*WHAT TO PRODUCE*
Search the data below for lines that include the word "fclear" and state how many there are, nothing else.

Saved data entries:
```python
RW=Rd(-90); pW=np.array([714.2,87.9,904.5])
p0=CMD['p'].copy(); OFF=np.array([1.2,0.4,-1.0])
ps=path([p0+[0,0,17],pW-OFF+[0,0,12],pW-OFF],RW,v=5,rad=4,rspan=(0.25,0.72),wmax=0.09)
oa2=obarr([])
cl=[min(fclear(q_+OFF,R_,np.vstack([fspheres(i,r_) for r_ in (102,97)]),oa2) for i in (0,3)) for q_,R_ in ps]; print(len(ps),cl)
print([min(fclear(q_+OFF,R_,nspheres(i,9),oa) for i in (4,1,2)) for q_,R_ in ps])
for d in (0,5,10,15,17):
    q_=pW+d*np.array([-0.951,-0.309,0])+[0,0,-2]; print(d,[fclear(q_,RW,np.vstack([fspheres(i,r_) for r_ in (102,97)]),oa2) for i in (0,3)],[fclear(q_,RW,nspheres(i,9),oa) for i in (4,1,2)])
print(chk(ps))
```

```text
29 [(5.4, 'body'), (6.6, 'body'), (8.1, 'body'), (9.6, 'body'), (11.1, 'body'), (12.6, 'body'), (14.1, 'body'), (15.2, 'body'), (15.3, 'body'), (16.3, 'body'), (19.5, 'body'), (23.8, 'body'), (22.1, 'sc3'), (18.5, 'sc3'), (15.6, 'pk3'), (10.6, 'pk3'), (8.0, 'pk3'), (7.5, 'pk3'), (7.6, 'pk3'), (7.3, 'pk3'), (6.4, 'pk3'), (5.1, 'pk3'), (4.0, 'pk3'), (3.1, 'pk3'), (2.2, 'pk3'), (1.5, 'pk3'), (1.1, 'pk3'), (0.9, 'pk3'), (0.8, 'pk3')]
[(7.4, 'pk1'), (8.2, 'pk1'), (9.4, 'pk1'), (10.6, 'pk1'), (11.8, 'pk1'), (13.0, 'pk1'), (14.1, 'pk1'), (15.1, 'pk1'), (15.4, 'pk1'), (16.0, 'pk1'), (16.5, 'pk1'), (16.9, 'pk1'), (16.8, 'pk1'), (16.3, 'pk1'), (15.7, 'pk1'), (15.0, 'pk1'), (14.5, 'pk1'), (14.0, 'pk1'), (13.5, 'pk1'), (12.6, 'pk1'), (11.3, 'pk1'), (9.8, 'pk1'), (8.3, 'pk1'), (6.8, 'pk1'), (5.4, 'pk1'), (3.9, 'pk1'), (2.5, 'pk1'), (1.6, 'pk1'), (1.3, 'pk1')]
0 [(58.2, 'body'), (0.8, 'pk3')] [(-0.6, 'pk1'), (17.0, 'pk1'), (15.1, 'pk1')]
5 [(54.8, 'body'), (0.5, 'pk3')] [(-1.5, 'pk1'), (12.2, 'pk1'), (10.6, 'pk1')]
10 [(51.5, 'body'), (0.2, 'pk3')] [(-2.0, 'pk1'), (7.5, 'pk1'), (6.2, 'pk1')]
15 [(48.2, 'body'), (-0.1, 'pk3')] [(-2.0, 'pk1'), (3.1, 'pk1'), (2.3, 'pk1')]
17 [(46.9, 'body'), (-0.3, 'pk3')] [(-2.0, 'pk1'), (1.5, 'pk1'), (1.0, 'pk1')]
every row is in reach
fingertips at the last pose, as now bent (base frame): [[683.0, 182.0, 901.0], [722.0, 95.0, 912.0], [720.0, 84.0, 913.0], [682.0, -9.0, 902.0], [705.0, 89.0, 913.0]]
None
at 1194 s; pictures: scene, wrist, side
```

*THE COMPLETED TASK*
3